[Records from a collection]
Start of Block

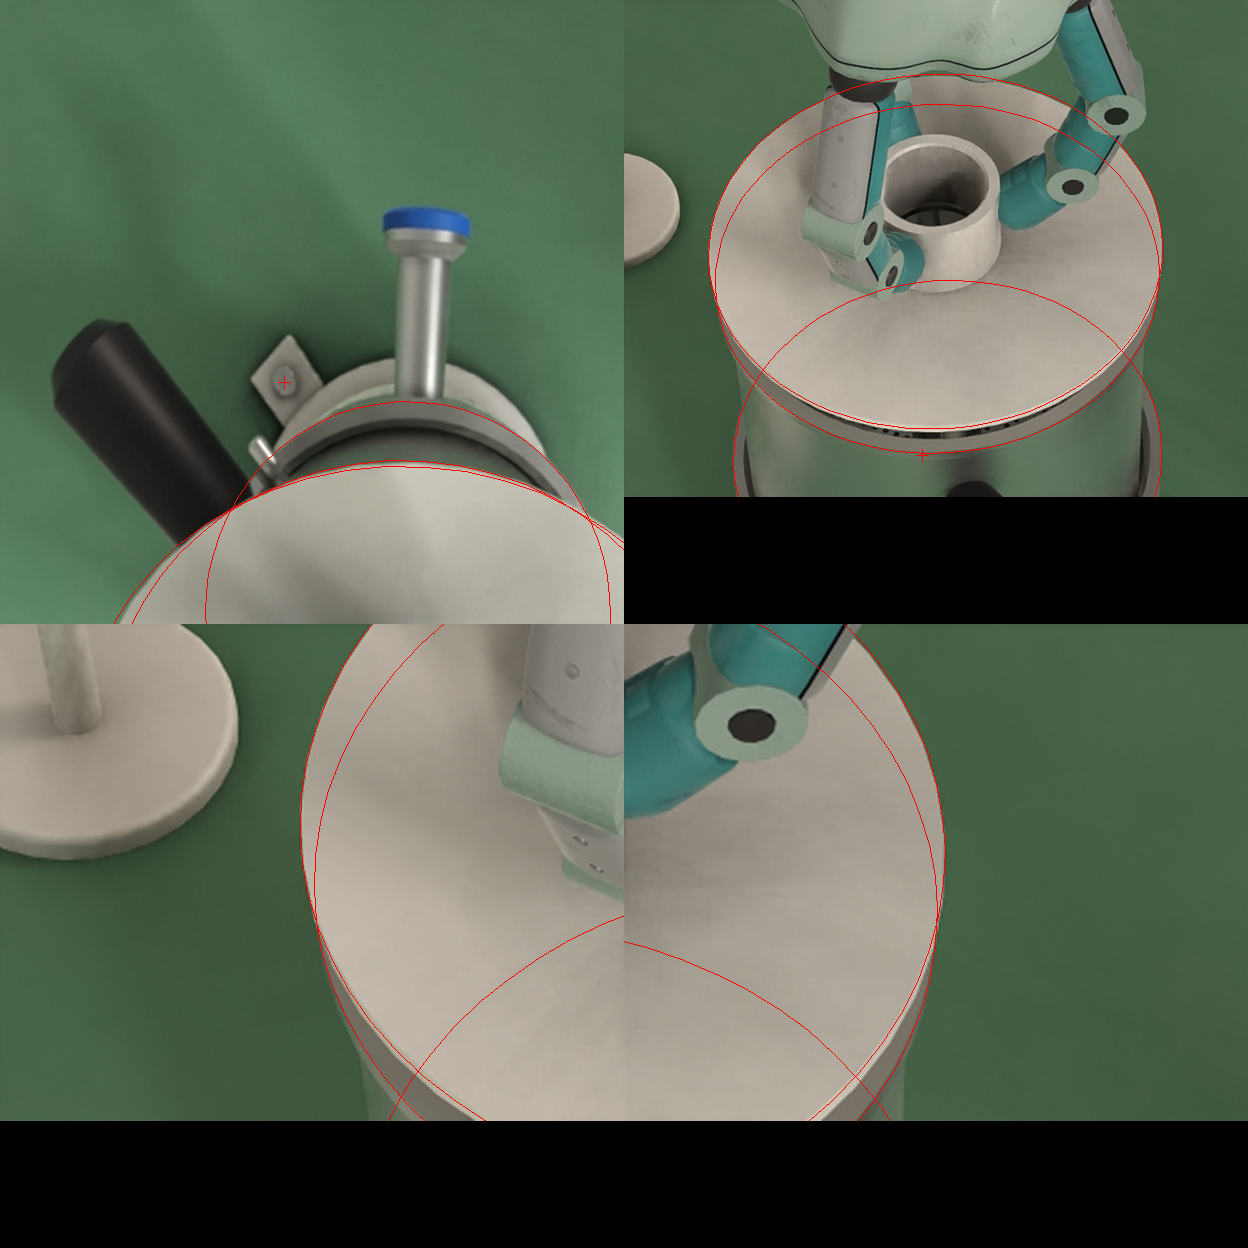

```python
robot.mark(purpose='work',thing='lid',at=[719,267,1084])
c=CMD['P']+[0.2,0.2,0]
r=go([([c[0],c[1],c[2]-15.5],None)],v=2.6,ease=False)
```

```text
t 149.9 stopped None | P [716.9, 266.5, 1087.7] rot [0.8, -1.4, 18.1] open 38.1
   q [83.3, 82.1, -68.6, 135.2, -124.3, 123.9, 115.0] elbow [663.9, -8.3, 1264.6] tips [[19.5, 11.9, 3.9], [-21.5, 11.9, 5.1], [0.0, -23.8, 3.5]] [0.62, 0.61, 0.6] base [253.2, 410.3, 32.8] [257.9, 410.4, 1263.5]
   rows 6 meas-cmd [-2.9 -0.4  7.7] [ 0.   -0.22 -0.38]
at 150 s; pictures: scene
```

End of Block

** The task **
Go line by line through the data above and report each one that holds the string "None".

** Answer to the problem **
r=go([([c[0],c[1],c[2]-15.5],None)],v=2.6,ease=False)
t 149.9 stopped None | P [716.9, 266.5, 1087.7] rot [0.8, -1.4, 18.1] open 38.1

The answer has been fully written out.